Trump anuncia venda de petróleo à Rússia e volta à Venezuela

Trump anuncia venda de petróleo à Rússia e volta à Venezuela

Trump anuncia venda de petróleo à Rússia e volta à Venezuela – Em coletiva realizada em 3 de janeiro de 2026, o ex-presidente dos Estados Unidos, Donald Trump, declarou que companhias americanas retomarão operações no território venezuelano e que o país “está no negócio do petróleo” para fornecer o produto à Rússia quando “as coisas se estabilizarem”.

Trump argumentou que a Venezuela, antes limitada por “estrutura ruim”, produzirá volumes maiores sob gestão das petroleiras norte-americanas. Ele prevê “grandes quantidades” de barris sendo redirecionados a diversas nações, citando especificamente Moscou como futuro comprador.

Planos para o petróleo venezuelano

De acordo com Trump, o retorno das multinacionais dos Estados Unidos criará capacidade extra nos campos venezuelanos, historicamente afetados por falta de investimentos. A expectativa do republicano é elevar o patamar de produção do país, que hoje gira em torno de 800 mil barris diários segundo dados da Agência Nacional do Petróleo (ANP).

Ao comentar a guerra na Ucrânia, Trump ressaltou não estar satisfeito com o presidente russo, Vladimir Putin, mas alegou que o acordo energético ajudaria a “estabilizar” o mercado global. Ele também atribuiu o conflito ao governo de Joe Biden, dizendo ter “herdado” a situação.

Reação de Caracas e implicações globais

O governo da Venezuela repudiou a declaração, classificando a movimentação como “gravíssima agressão militar” e violação da Carta das Nações Unidas. Em comunicado, Caracas acusou Washington de tentar “apoderar-se” do petróleo e de minerais estratégicos, afirmando que qualquer tentativa de “mudança de regime” irá fracassar.

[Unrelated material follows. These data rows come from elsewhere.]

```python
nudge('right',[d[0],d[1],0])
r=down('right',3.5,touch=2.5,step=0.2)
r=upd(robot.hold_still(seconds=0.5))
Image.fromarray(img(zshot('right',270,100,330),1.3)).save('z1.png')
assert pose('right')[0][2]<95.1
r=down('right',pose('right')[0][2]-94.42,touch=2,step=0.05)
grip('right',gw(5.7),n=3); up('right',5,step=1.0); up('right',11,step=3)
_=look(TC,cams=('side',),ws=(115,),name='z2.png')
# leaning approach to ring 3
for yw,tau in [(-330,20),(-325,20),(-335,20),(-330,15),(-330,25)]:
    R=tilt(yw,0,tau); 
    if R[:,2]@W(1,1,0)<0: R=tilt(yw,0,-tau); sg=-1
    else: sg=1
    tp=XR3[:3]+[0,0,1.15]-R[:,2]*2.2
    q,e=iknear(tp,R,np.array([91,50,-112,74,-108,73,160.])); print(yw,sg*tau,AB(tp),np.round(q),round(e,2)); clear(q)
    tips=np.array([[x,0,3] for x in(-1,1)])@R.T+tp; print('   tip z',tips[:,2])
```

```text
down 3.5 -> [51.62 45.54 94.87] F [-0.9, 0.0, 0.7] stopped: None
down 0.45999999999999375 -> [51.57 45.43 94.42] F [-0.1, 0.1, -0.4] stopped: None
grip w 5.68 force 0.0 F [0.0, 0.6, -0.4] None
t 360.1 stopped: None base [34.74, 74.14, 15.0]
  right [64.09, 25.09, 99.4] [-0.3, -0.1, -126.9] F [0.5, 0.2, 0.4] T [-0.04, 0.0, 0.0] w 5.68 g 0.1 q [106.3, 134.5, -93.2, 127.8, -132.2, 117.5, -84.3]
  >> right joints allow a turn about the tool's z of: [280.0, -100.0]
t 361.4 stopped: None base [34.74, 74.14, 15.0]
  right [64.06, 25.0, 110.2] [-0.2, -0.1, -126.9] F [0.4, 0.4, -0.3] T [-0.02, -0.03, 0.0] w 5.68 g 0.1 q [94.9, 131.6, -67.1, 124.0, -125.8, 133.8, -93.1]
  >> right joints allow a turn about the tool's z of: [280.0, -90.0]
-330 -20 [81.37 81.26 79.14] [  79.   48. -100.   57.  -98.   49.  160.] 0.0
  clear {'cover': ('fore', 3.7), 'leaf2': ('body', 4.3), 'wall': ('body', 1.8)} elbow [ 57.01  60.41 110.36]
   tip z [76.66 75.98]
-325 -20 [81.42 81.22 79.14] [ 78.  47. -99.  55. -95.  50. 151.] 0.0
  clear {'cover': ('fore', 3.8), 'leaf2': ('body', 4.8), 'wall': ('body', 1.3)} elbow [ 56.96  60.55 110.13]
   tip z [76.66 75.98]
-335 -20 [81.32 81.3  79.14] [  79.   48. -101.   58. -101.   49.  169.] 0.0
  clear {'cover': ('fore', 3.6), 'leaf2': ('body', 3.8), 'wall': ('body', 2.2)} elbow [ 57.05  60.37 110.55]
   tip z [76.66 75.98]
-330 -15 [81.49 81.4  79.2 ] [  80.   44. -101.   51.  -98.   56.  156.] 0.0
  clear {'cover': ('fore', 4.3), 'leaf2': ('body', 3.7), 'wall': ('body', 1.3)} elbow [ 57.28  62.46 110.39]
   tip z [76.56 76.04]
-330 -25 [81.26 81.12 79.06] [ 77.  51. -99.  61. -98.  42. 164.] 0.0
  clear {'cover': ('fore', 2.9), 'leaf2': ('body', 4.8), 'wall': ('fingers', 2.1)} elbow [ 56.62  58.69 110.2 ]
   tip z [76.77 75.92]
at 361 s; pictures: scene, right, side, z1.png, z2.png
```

A tensão ocorre em meio a sanções americanas ainda em vigor contra o país sul-americano. Especialistas veem na fala de Trump um indicativo de possível flexibilização dessas restrições, cenário que pode alterar a rota de suprimento global, sobretudo à medida que a Organização dos Países Exportadores de Petróleo monitora limites de produção para conter a volatilidade de preços.

Analistas em Washington observam que uma entrada maciça de barris venezuelanos no mercado tenderia a pressionar cotações internacionais. Já para Moscou, sob embargo de nações ocidentais, a compra de óleo norte-americano refinado poderia reduzir impactos de sanções europeias.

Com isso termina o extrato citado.